Les chercheurs en sécurité disent qu’une smartwatch, populaire auprès des personnes âgées et des patients atteints de démence, aurait pu être amenée à laisser un attaquant prendre facilement le contrôle de l’appareil.

Ces montres sont conçues pour aider les patients à appeler facilement leurs soignants et pour les soignants à suivre l’emplacement de leurs patients. Ils viennent avec leur propre connexion cellulaire, afin de pouvoir travailler n’importe où.

Mais les chercheurs de Pen Test Partners, une société de sécurité basée au Royaume-Uni ont constaté qu’ils pouvaient inciter la smartwatch à envoyer de faux rappels de prise de pilules aux patients aussi souvent qu’ils le souhaitaient, ont-ils déclaré.

«Il est peu probable qu’une personne atteinte de démence se souvienne qu’elle avait déjà pris ses médicaments», a écrit Vangelis Stykas dans un article de blog. « Un surdosage pourrait facilement en résulter. »

Des chercheurs déclenchent l’alerte «prendre la pilule» sur une montre intelligente vulnérable. (Image: Pen Test Partners / fournie)

Les vulnérabilités ont été trouvées dans le système cloud principal, appelé SETracker, qui alimente la smartwatch.
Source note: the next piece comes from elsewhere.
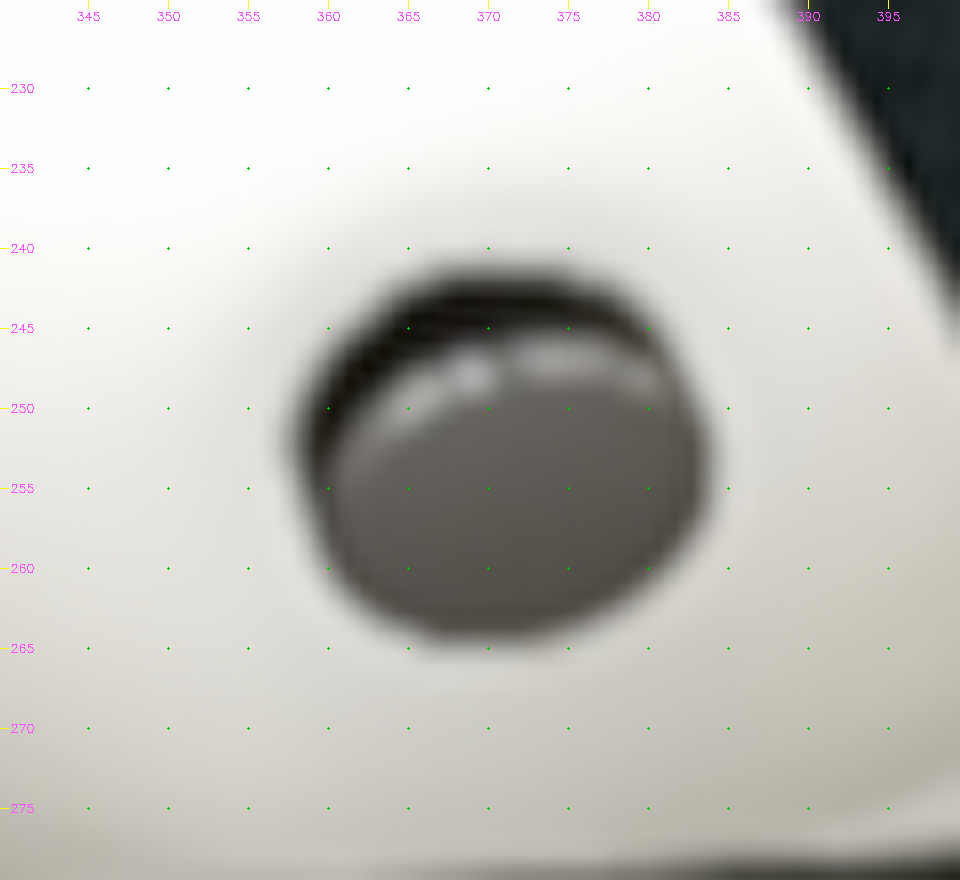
Le même système cloud alimente également des millions d’autres smartwatches de marque blanche et de suivi de véhicules à travers l’Europe, qui étaient tous vulnérables aux attaques de base, ont déclaré les chercheurs.

Les chercheurs ont trouvé une copie du code source qui alimente le système cloud back-end, permettant aux chercheurs de trouver des failles de sécurité dans le code. L’un des principaux défauts constatés était que le serveur utilisait une clé codée en dur qui, si elle était utilisée, un attaquant aurait pu envoyer des commandes pour contrôler à distance n’importe lequel de ces appareils.

Avec cette clé, un attaquant pourrait déclencher l’alerte «prendre des pilules», passer secrètement des appels téléphoniques depuis l’appareil, envoyer des SMS ou – dans le cas des pisteurs de véhicules – couper complètement le moteur.

Le code avait également des mots de passe et des jetons pour le stockage cloud de SETracker, qui, selon les chercheurs, stockaient les données téléchargées par ces appareils. Mais les chercheurs n’ont pas pu vérifier car cela aurait enfreint les lois sur le piratage informatique au Royaume-Uni.